Дневник «канатного плясуна» - стр. 41
Вот почему должны вы знать, что ощущение ваше девальвируется в пересказе, в выражении, в простом обретении имени собственного. Знать и не пытаться переступать жизнь, а порождать ощущение – действием.
Ощущение репрессировано вашим разумом. И не доверяете вы теперь ощущениям собственным, проверяете их на “благонадежность”, страшно быть вам в окружении, ибо вечно мните вы себя на войне.
Нужно вам “понимать”, “знать”, “составлять мнение”, а также “иметь суждение” – и все это через разум, и все – через смерть, и потому все это – безумие ваше, которого не понимаете вы, безумными будучи.
Чтобы позволить себе ощущать, нужно вам провести ощущение через чистилище разума своего. Но что в разуме вашем, кроме соглядатаев страха? Оно умрет там, ощущение ваше.
Да, не всякое ощущение выдержит испытание это, лучшее-то и не выдержит, ибо где тонко – там, как известно, и рвется. Что останется от ощущения вашего после экзекуции этой?..
Обидно терять самое дорогое, а что может быть ощущений дороже, которые и открывают нам существо жизни нашей? Но нет, ощущения ваши разумом интерпретируются, обретая форму понятийную, которая для них – гроб.

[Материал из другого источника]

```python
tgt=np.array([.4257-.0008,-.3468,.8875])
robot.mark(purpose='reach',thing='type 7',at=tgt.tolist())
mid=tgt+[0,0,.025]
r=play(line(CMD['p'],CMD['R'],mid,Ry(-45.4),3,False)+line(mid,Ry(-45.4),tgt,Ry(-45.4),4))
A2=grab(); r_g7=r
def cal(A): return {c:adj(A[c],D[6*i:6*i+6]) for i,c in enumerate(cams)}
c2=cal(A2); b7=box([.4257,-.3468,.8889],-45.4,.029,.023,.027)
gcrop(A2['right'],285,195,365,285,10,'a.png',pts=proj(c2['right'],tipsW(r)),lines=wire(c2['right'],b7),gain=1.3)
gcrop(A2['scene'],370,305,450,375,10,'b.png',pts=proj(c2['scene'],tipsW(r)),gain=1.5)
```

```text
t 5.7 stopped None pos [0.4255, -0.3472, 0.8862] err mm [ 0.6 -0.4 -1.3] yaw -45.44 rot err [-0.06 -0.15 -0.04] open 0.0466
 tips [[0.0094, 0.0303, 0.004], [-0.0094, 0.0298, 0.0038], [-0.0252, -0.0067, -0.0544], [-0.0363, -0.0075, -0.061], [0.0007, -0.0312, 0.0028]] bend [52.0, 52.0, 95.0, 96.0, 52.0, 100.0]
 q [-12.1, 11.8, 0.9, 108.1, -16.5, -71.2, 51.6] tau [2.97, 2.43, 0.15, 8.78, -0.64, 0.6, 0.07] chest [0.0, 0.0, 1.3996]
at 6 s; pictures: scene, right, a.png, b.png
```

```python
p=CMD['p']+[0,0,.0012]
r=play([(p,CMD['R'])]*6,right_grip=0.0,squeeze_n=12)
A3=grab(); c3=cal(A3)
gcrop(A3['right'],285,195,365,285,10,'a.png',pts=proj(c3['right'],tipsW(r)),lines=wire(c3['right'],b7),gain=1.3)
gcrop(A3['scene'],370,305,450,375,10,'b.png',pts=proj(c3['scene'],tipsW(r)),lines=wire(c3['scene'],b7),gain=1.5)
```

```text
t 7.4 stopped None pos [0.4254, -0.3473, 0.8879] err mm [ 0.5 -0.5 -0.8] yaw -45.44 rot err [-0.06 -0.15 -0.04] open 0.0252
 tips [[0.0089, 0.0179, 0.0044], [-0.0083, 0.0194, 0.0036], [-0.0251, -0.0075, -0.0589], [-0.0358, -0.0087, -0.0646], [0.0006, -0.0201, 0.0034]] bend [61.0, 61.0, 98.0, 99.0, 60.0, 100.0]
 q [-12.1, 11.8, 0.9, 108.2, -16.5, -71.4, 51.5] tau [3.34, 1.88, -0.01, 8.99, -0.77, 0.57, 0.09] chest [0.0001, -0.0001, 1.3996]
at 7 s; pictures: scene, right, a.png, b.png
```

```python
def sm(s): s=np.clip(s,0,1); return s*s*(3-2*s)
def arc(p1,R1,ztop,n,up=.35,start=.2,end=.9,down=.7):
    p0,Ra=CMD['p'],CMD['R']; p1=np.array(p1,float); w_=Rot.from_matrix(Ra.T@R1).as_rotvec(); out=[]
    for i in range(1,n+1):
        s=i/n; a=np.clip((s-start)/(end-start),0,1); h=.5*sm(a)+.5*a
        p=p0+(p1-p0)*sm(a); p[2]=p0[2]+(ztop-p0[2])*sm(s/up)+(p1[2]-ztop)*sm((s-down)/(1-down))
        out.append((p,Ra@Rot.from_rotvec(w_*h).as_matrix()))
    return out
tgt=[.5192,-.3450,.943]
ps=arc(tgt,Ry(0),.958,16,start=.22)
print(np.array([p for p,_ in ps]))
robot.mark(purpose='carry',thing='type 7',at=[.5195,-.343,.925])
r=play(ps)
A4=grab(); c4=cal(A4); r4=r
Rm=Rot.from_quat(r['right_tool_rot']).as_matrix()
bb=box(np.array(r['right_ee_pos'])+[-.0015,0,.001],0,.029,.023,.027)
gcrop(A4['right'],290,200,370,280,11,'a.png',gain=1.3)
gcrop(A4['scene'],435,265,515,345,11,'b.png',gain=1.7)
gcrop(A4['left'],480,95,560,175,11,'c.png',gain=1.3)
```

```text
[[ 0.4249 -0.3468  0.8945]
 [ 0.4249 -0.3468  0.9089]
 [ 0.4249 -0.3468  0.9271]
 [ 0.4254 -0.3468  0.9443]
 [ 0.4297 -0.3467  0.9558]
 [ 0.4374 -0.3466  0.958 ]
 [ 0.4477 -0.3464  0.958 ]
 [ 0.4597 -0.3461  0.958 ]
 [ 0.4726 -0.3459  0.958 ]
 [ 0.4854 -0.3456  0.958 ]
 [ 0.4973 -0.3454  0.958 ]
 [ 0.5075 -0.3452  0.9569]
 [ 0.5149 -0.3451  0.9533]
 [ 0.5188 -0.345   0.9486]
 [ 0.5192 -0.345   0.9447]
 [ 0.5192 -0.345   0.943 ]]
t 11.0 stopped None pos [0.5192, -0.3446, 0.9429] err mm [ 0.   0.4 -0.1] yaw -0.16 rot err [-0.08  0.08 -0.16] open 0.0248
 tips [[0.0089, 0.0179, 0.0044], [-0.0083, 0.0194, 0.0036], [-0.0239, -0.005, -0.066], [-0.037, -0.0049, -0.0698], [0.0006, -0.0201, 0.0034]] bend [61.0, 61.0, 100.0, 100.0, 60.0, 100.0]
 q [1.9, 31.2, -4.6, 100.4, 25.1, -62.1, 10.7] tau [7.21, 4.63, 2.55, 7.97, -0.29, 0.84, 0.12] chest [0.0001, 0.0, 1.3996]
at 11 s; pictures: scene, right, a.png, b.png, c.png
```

Когда же выражаете вы ощущения ваши, в катафалк слов уложенные, для другого, он интерпретирует интерпретации ваши. Преломляясь в стакане, луч искажается и редко когда становится радугой, а ведь он – радуга!
Знаете вы, что слово врет, но “на безрыбье и рак – рыба”, – так говорите вы. Вот достойный пример разумного безумия! Любому студенту-биологу поставили бы за подмену такую двойку жирную и были бы правы!
Но и молчание пусто, и мысль – лишь оболочка одна, и ощущение несказуемо… Текст, текст-притча – вот, что будоражит существо эгоиста, того, кто способен не навязывать, а сообщать.
В речи, в процессе высказывания непосредственного не угадаешь систему, структура его хаотична, дискретна, не имеет она целостности и отсылает слушающего к контекстам говорящего, а их не знает никто, и потому в бездне этой не утонет лишь отчаянная бессмыслица.
“Слушатель” притчи улавливает связи внутренние, что организуют текст, лишь потом дешифрует он коды и лишь после постигает само сообщение. Однако же не сообщение это Другого, но сообщение его: “Я – Другой”.
Текст являет систему собой, и если коды его не ясны, то связи его всегда безусловны, они-то и позволяют увидеть мне теряющеиеся в хаосе говорения. Другой мир открывается взору моему, мир потерянный, мир непонятный – текст сообщает мне Другого инаковость, я заворожен, ибо Другой – алтарь моего счастья.
Так я вижу загадку и тайну Другого, так открывается мне мистерия Его уникальности – непонятностью для меня. И если прежде все мне было понятно, то лишь потому, что был я один, ибо могу я понять только свое и, понимая, творю свое одиночество.